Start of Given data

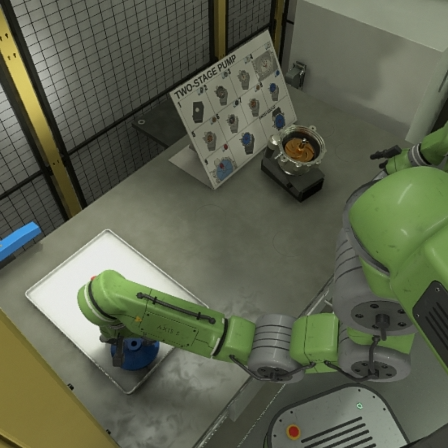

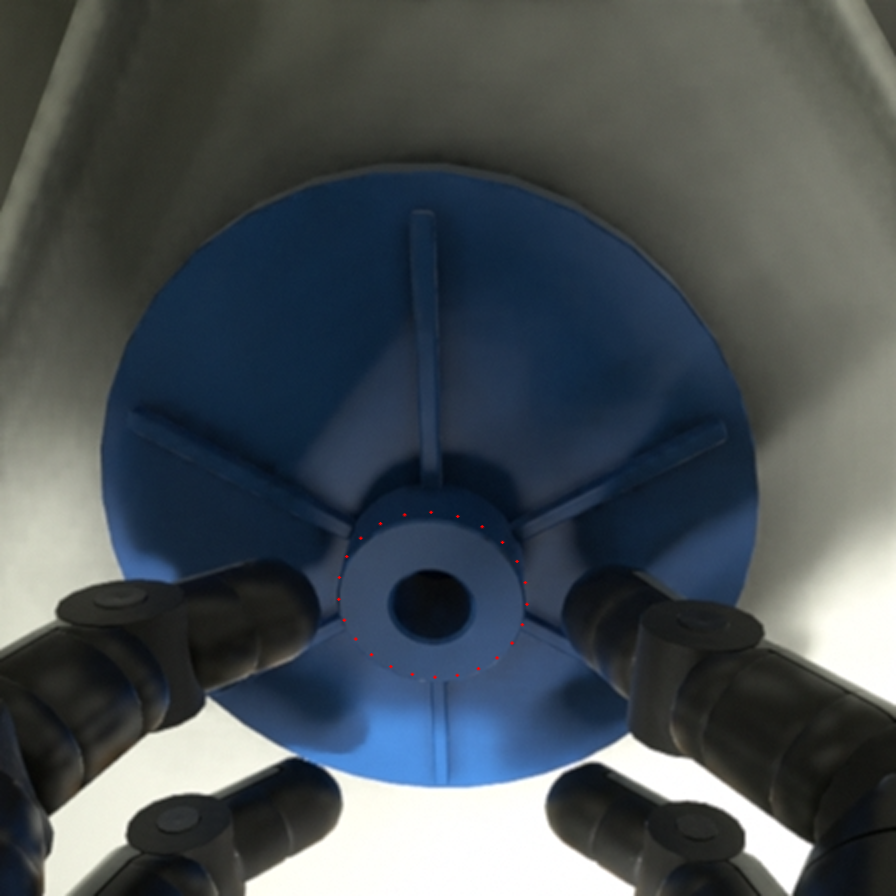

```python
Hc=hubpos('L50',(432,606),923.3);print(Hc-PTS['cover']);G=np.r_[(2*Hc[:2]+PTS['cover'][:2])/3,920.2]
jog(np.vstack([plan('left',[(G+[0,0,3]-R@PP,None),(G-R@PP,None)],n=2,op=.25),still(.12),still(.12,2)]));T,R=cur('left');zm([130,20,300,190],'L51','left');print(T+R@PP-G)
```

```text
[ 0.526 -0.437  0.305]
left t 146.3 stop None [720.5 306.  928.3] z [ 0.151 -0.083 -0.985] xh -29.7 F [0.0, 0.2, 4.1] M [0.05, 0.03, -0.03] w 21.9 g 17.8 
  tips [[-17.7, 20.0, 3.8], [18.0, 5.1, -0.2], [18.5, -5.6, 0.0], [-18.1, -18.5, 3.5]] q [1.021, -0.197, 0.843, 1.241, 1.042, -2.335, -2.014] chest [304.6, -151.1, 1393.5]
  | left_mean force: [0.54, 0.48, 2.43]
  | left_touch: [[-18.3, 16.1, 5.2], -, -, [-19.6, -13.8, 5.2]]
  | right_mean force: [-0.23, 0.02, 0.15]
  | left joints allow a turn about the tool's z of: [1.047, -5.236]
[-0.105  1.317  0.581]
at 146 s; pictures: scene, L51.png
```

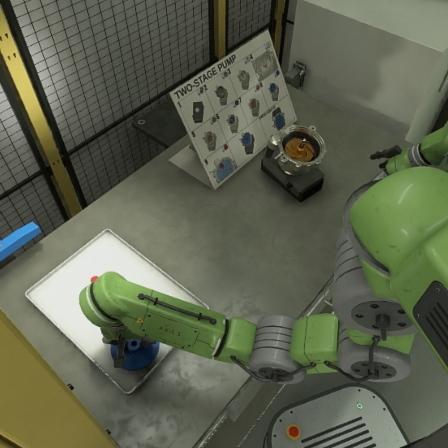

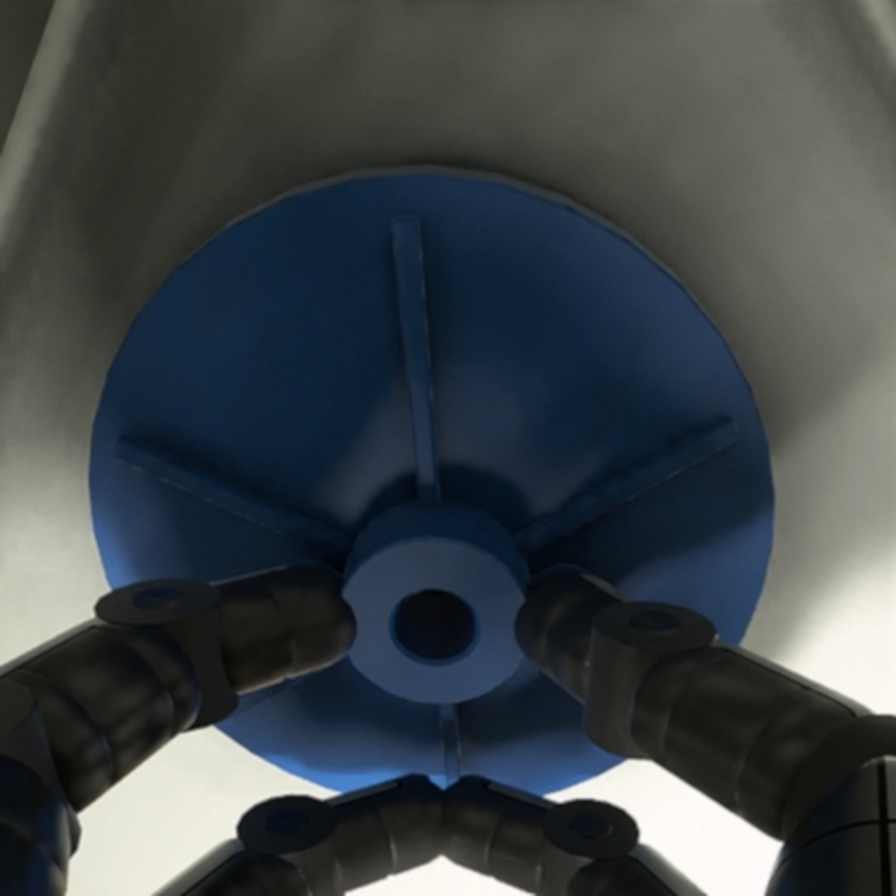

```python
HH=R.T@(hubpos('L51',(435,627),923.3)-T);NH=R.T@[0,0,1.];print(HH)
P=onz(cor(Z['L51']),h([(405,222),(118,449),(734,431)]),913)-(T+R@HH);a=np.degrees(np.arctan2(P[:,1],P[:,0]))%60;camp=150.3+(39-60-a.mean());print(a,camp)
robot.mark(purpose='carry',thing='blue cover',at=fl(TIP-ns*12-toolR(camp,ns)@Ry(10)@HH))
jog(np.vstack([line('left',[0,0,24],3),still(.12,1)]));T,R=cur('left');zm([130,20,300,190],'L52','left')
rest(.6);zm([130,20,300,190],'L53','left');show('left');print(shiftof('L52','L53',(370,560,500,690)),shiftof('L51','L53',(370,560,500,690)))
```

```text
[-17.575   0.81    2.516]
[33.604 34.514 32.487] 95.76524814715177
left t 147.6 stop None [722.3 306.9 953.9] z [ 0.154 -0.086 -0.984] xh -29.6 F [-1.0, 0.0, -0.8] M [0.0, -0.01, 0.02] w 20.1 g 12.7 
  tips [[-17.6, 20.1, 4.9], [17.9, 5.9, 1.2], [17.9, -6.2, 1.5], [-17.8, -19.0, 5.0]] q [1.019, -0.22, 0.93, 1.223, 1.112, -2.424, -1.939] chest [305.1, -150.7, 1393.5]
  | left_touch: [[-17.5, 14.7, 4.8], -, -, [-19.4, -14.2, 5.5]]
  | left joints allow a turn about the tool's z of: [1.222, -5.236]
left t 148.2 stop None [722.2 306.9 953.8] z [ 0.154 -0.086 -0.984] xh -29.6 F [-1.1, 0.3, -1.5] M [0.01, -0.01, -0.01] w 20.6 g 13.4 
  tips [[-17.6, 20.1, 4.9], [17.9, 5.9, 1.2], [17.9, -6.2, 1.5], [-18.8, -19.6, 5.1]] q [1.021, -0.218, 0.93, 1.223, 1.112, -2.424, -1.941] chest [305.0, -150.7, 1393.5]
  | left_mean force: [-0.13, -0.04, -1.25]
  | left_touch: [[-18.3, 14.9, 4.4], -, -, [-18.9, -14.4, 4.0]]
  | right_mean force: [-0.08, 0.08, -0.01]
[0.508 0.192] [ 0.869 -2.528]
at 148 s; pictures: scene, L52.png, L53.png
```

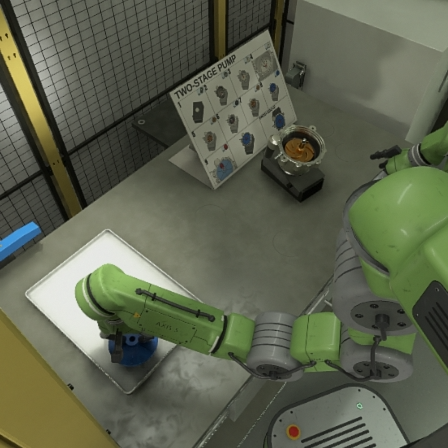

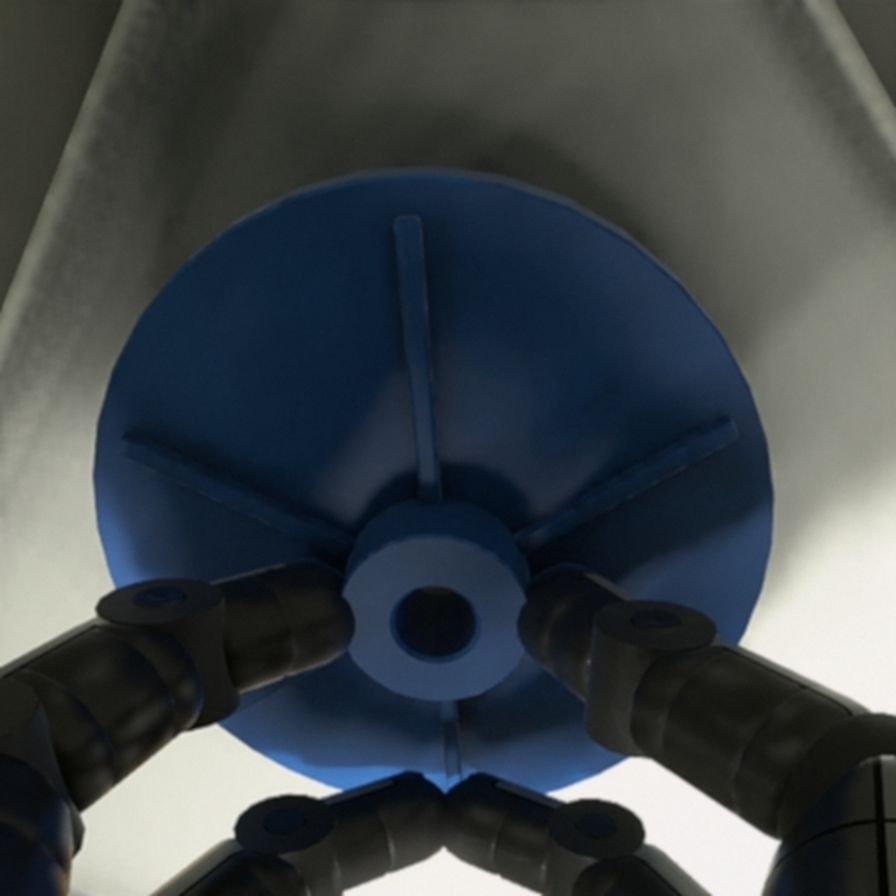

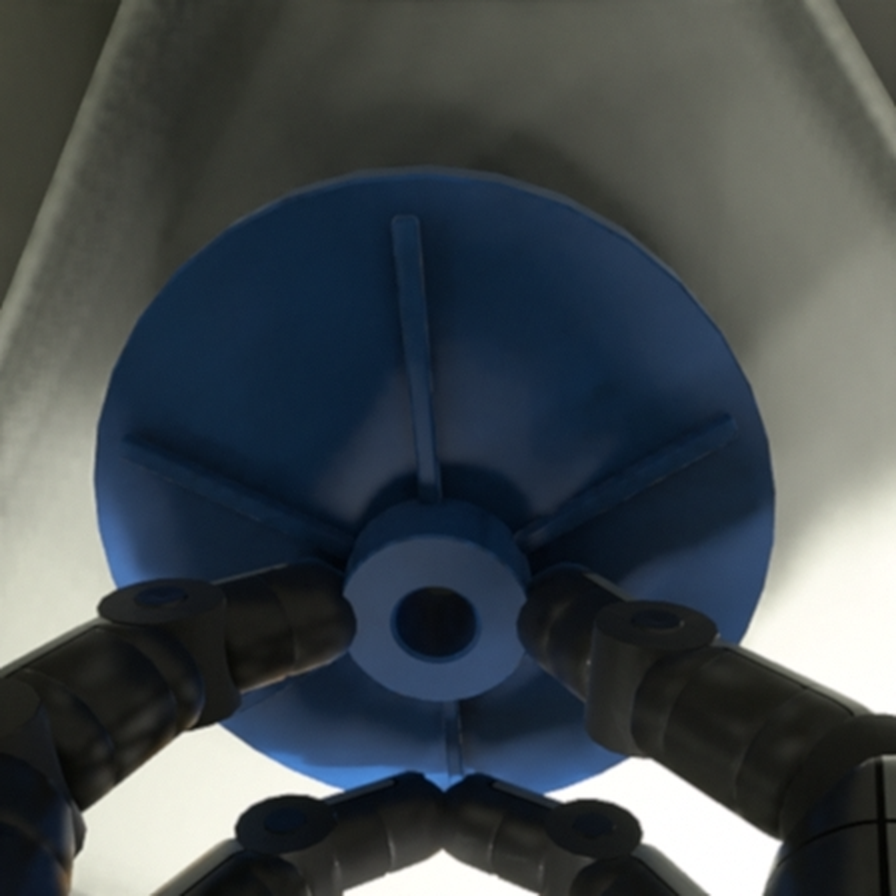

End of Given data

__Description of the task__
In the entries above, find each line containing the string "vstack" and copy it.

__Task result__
jog(np.vstack([plan('left',[(G+[0,0,3]-R@PP,None),(G-R@PP,None)],n=2,op=.25),still(.12),still(.12,2)]));T,R=cur('left');zm([130,20,300,190],'L51','left');print(T+R@PP-G)
jog(np.vstack([line('left',[0,0,24],3),still(.12,1)]));T,R=cur('left');zm([130,20,300,190],'L52','left')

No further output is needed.